Weiter strebt Stephanus Neubauer an, dass bis zum Altstadtfest die städtebaulichen Maßnahmen abgeschlossen sind. Der CSU-Bürgermeisterkandidat will sich auch dafür einsetzen, dass das Gewerbegebiet am Kreisel belebt wird. Intensivieren will er zudem die Kommunikation mit den Vereinen untereinander. Zudem sollen diese dann bei kommunalpolitischen Entscheidungen mit eingebunden werden.

Was die kleine Dorferneuerung in Haßlach betrifft, so kann er diese nur im Einklang mit der Bevölkerung durchführen. Der Antrag sei gestellt. Es komme jetzt darauf an, wie sich die Haßlacher den Platz um ihre Kirche vorstellen, sagt er. Handlungsbedarf bestehe zudem beim Verbindungsweg zwischen Haßlach und dem Ausflugslokal, der Bastelsmühle, sowie die Verbesserung des Mobilfunknetzes.

Im Stadtteil Wickendorf will er das "Haase"-Haus, das die Stadt erworben hat, abreißen und an dieser Stelle einen ansehnlichen Dorfplatz mit Parkplätzen und Sitzgelegenheiten schaffen.

Weiterhin bestehe am "Steinweg" Handlungsbedarf, erklärt der Bürgermeisterkandidat. Bei stärkeren Regenfällen müssen die Anwohner mit Überschwemmungen in ihren Kellern rechnen. In diesem Zusammenhang lobt er die Wickendorfer Feuerwehr, die mit ihren präventiven Maßnahmen und schnellen Einsätzen immer größere Schadensfälle verhindern.

Ein Radweg nach Wickendorf

Handlungsbedarf sieht Stephanus Neubauer auch beim Wickendorfer Kindergarten. Hier will er eine Generalsanierung anstreben, wobei ein neues Raumprogramm zugrunde gelegt werden soll. Auf der To-Do-Liste für Wickendorf stehen außerdem noch die Brücken- und Bachgeländer, bei denen etwas passieren müsse, sowie die Installierung einer Straßenbeleuchtung von der Fibigstraße in Richtung Sportplatz. Eine gute Sache wäre es auch, wenn zwischen Teuschnitz und Wickendorf ein Rad- und Gehweg geschaffen werden könnte.

"Es gibt viel zu tun, in einer Legislaturperiode kann das ein Bürgermeister nicht schaffen!" Stephanus Neubauer will deshalb auch eine zweite Kandidatur anstreben, um die gesteckten Ziele auch alle umsetzen zu können.
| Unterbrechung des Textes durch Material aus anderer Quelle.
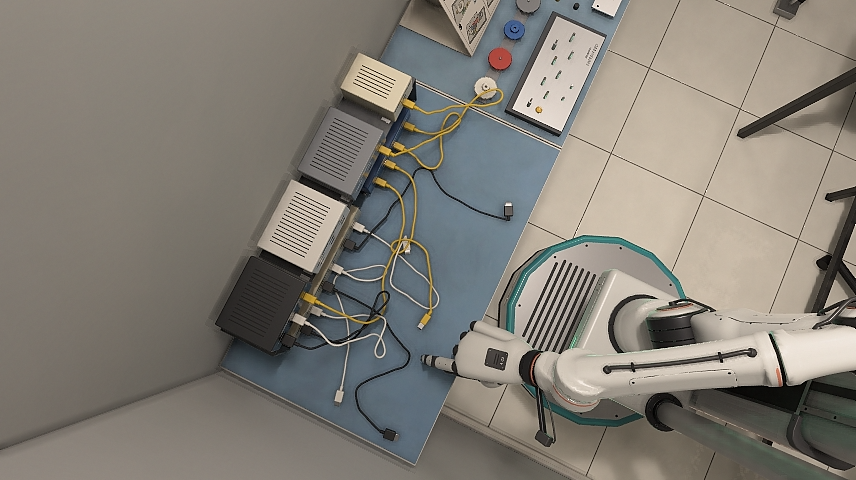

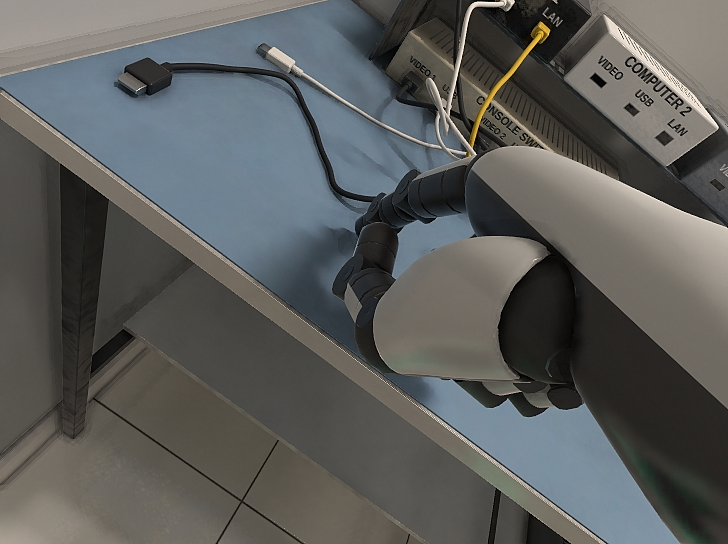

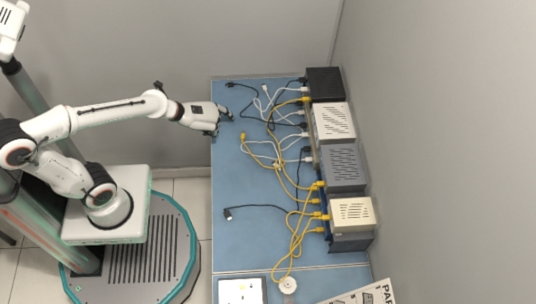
Während des Gesprächs wird deutlich: Neubauer möchte nicht nur Bürgermeister werden, sondern er will. "Ich bin in Teuschnitz geboren und aufgewachsen, dou bi ich derham!", betont er. Und was gebe es Schöneres, als seine Heimat gemeinsam mit einem engagierten Stadtratsgremium und den Bürgern gestalten zu können.